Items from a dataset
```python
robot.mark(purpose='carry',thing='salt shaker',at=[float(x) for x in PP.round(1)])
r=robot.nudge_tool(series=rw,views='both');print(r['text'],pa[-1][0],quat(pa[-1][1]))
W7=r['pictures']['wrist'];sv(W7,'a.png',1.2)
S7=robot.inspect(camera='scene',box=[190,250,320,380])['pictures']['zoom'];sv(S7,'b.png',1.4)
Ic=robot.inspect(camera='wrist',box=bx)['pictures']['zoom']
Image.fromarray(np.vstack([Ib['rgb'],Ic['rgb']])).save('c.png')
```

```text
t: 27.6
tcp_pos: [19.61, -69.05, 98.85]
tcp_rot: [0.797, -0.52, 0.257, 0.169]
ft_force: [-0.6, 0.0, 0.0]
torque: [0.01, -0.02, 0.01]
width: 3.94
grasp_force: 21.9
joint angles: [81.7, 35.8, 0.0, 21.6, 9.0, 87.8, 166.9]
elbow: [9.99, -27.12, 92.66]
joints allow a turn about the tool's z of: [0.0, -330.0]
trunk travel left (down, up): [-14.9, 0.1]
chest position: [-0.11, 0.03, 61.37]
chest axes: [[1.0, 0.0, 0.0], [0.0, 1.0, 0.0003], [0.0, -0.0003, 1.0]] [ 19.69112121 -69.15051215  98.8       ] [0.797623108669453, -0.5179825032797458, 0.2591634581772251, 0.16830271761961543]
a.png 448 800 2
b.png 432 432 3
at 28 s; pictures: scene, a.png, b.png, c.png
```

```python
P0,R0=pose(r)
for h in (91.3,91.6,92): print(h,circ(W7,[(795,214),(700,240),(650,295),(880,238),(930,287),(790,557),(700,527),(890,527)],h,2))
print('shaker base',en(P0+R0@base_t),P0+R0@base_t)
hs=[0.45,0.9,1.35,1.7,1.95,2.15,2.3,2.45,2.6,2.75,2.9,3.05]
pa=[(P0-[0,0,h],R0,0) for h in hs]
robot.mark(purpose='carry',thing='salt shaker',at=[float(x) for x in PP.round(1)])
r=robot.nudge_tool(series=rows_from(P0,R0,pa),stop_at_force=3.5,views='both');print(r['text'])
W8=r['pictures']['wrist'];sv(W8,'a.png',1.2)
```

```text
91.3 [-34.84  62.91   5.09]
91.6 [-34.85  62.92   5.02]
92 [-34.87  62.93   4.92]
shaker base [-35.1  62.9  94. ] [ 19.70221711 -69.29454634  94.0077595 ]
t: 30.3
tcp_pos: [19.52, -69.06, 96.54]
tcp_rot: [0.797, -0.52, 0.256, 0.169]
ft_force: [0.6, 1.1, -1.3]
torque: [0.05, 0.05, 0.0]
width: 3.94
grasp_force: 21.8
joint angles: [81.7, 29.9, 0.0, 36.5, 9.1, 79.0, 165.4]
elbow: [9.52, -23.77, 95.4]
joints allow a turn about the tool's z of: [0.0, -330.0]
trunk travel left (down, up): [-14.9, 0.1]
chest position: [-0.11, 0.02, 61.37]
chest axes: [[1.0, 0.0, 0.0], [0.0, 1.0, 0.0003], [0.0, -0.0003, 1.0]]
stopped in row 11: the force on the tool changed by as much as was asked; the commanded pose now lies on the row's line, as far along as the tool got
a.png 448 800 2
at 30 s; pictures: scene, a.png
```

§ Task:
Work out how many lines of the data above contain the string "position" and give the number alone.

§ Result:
2